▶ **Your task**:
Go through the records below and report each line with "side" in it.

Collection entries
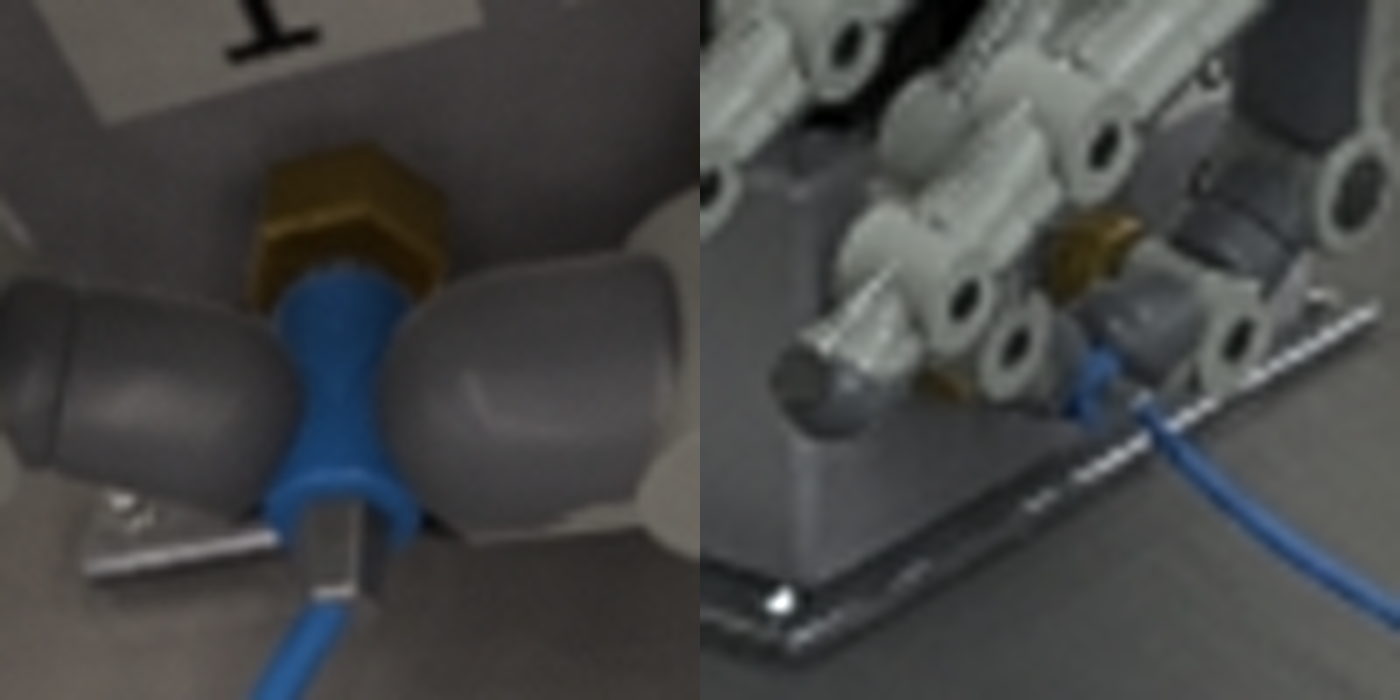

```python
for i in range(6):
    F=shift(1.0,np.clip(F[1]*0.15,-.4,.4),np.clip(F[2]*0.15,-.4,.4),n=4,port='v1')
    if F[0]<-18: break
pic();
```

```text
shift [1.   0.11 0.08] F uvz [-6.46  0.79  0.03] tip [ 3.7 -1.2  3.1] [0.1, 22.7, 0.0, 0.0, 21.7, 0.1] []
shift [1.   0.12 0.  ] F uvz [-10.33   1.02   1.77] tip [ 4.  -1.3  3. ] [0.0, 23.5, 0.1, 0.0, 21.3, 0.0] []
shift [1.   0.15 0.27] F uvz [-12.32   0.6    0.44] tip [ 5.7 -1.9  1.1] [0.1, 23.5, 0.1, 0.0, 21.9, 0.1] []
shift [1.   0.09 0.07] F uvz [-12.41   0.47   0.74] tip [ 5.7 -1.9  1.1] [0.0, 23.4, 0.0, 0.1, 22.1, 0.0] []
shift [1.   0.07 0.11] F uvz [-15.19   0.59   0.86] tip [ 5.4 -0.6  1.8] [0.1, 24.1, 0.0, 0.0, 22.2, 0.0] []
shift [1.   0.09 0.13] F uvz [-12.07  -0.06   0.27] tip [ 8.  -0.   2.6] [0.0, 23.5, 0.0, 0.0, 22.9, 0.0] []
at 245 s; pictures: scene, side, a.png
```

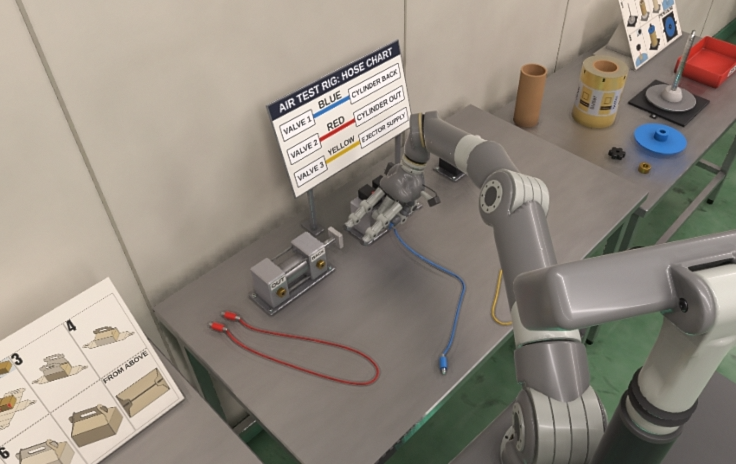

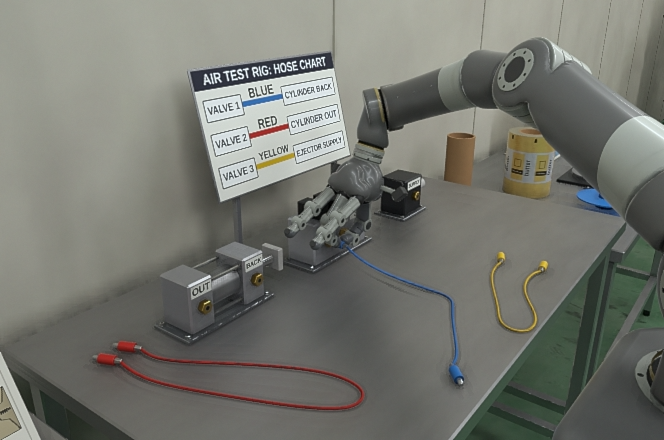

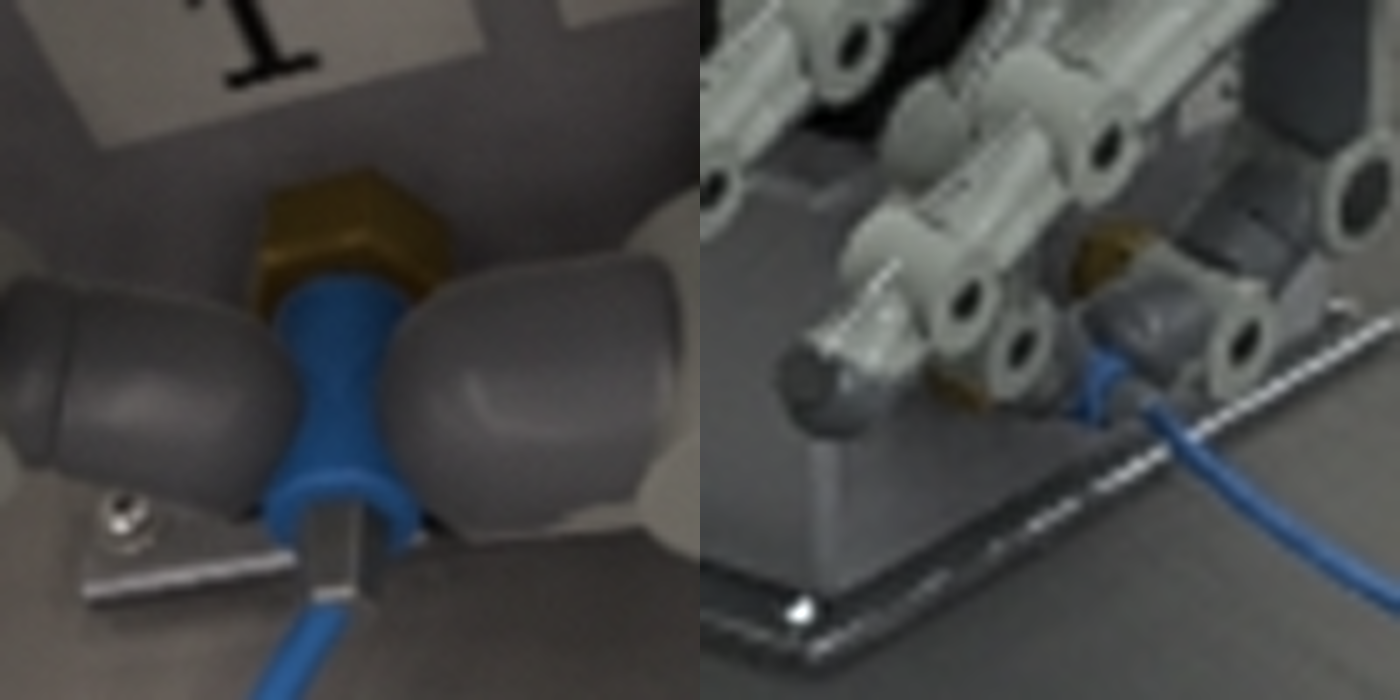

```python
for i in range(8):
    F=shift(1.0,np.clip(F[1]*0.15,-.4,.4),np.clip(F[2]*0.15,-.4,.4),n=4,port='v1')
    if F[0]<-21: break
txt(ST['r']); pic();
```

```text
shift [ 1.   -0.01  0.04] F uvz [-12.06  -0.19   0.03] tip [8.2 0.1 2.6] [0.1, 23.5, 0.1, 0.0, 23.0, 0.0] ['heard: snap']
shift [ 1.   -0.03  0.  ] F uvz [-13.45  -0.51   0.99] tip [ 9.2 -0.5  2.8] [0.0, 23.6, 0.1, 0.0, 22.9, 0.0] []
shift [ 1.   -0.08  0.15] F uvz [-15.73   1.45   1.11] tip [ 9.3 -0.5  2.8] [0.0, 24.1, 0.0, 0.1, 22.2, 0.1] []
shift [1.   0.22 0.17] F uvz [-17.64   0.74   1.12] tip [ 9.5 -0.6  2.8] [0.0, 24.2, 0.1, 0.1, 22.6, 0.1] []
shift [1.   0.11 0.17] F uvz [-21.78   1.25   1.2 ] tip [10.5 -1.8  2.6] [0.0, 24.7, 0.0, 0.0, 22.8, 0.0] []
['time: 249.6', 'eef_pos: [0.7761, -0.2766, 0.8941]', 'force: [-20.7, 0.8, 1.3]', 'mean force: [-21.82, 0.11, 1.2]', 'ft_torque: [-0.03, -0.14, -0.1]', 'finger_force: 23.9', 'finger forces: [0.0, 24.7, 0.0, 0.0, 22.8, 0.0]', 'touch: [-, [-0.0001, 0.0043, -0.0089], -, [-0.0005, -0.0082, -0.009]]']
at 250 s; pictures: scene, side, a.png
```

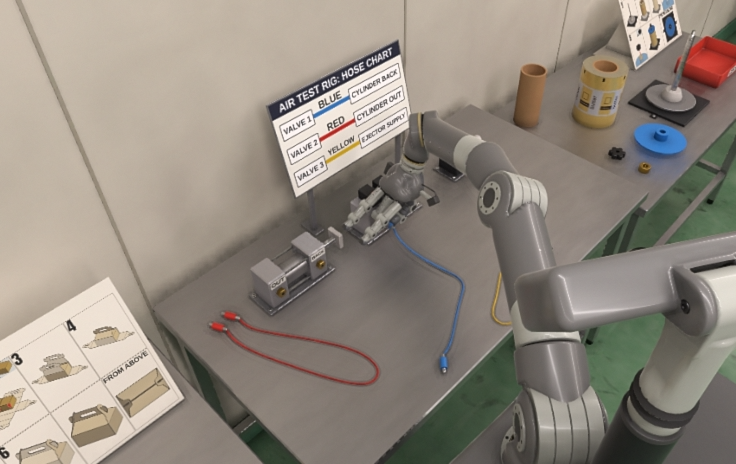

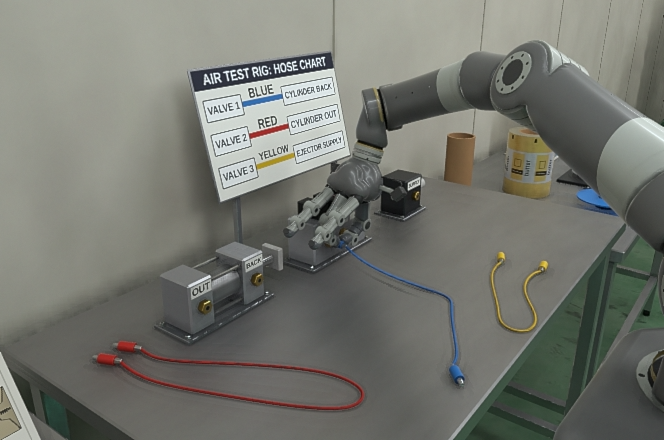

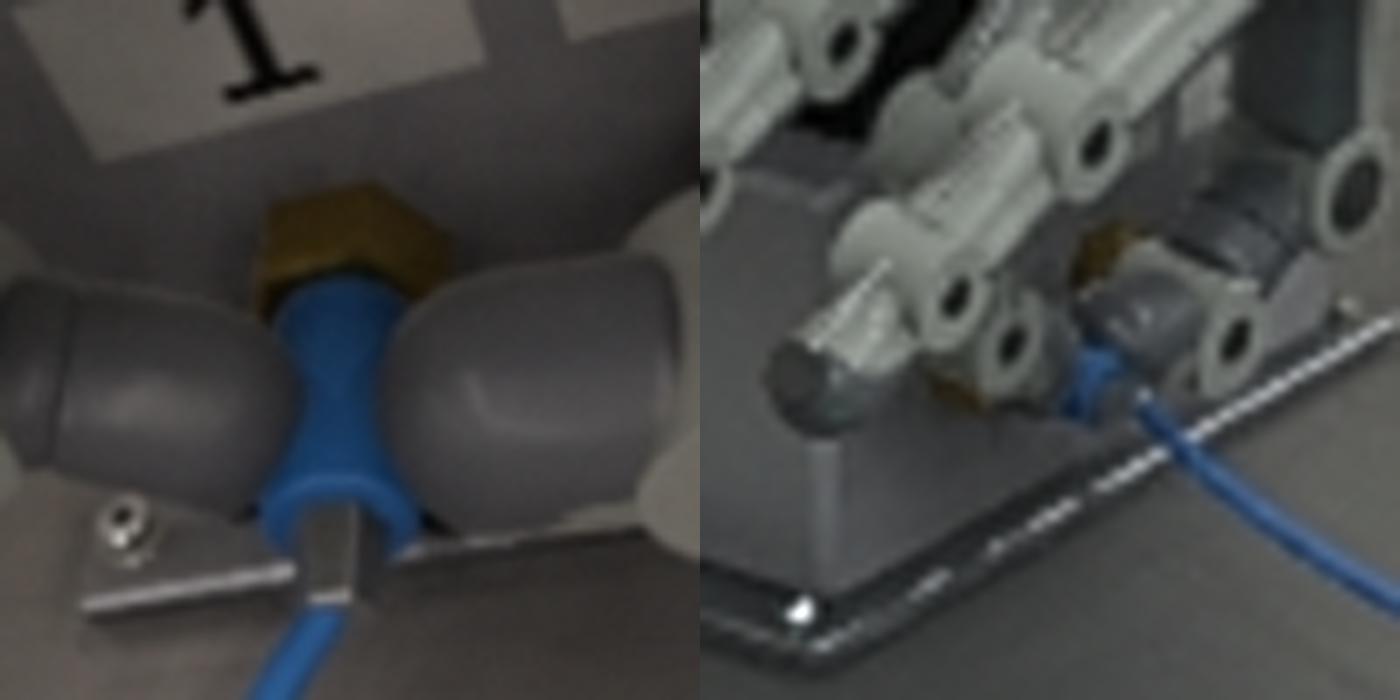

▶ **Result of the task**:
at 245 s; pictures: scene, side, a.png
at 250 s; pictures: scene, side, a.png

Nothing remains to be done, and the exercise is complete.